The Case of the Toasty CPU
Recently, my server started pulling a vanishing act. No graceful shutdowns, no warnings. Just a hard reset, as if someone had yanked the power cord.
I was stumped. It wasn’t the PSU (I checked). It wasn’t the RAM (mostly).
So I unleashed the agent. “My K3s cluster keeps restarting. Figure it out.”
The AI logged in. It poked around the system logs. It checked the hardware sensors. And then, it found the smoking gun that I—the human with the “superior biological brain”—had completely missed.
Here is an excerpt from its report:
Root Causes Identified: CPU Thermal Shutdown
Critical Finding: CPU Power Limits were unlocked.
PL1 (sustained power): 253W (Stock is 65W!) PL2 (burst power): 4095W (Unlimited)Analysis: The BIOS default settings are allowing the CPU to draw 4x its rated TDP. During the heavy Kubernetes boot sequence (starting 134 pods), the CPU hits thermal shutdown before the fans can even spin up.
I stared at the report. PL2: 4095W. My BIOS was effectively telling my CPU, “Consume the power of a small sun if you feel like it.”
My poor Mini-ITX cooler never stood a chance. The “Performance” default in my motherboard BIOS was silently killing my server every time it tried to boot K3s.
The Fix
The agent didn’t just diagnose it; it offered a solution. It crafted a command to manually force the Intel RAPL (Running Average Power Limit) constraints back to sanity via the /sys/class/powercap interface.

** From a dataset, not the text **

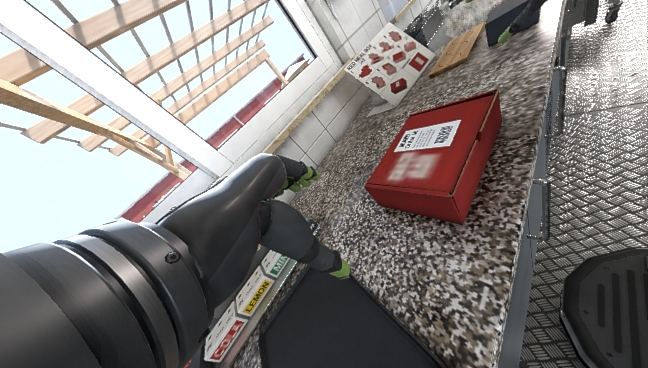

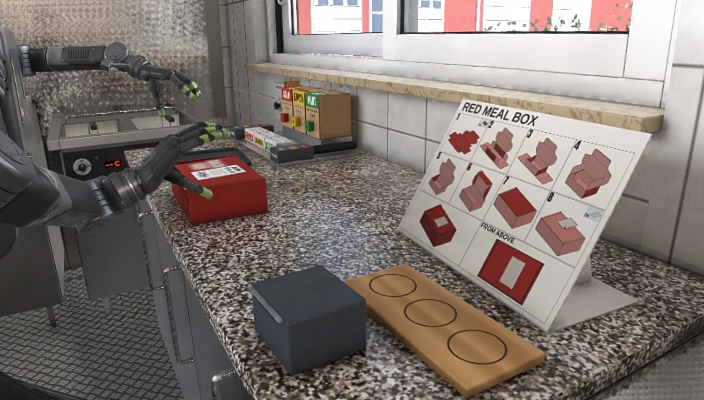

echo 65000000 > /sys/class/powercap/intel-rapl/intel-rapl:0/constraint_0_power_limit_uw
I approved it. The agent applied the fix and even wrote a systemd service to make sure the limits persisted after a reboot.
The Verification
This is where it gets cool. Fixing a bug is easy; knowing it’s fixed is hard.

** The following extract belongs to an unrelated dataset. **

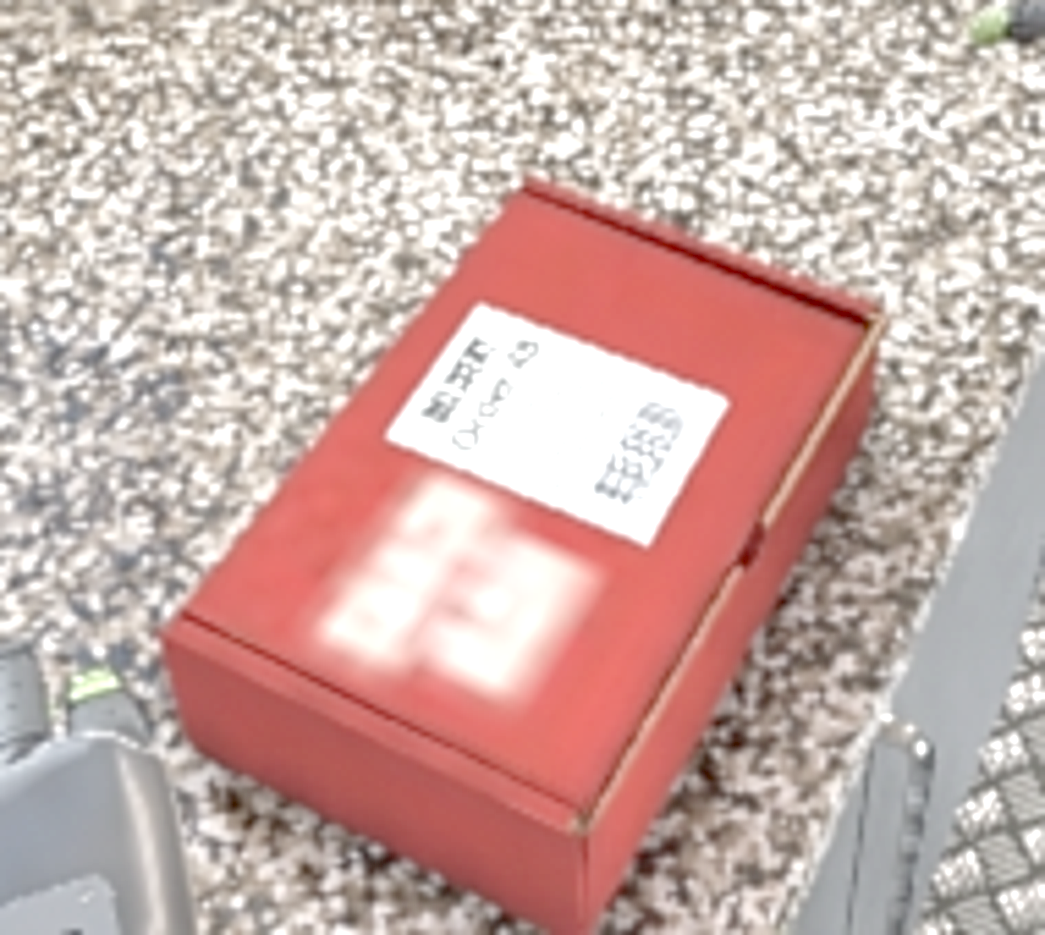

The agent created a Verification Plan. It refused to close the ticket until the server had survived 7 days without an unplanned reboot.
For the next week, the Monitor agent checked in daily. It reported that the “CPU throttle count” dropped from 7,581 events/day to almost zero. On day 7, I got a notification: “Issue Resolved. System stable. Closing investigation.”
The Future is Weird
This system works shockingly well. It feels like having a junior DevOps engineer who works 24/7, never sleeps, and doesn’t complain when I ask it to read 5,000 lines of logs.

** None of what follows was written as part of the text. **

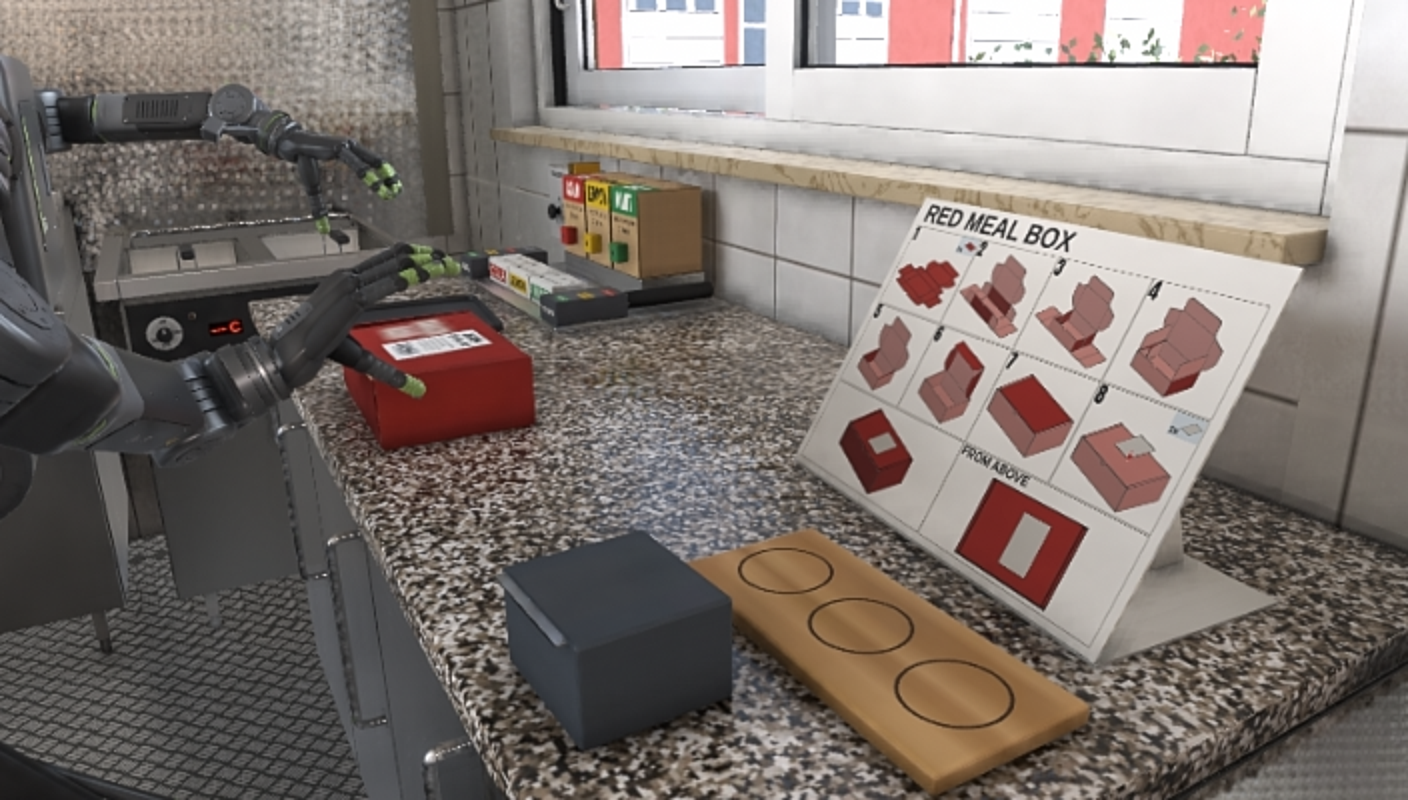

But it’s also a glimpse into a weird future. We are moving from “Infrastructure as Code” to “Infrastructure as Intent.”
I didn’t write the YAML to fix the power limit. I didn’t write the script to monitor the thermals. I just stated my intent: “Stop the random reboots.” The AI figured out the implementation details.
Right now, the system is reactive. I have to tell it something is wrong. The next step? Active Monitoring. I want the agent to wake up, “feel” the server is running a bit sluggish, and start an investigation before I even wake up.
I might eventually automate myself out of a hobby. But until then, I’m enjoying the extra sleep.
(Just maybe don’t give it root access to your production database. Seriously.)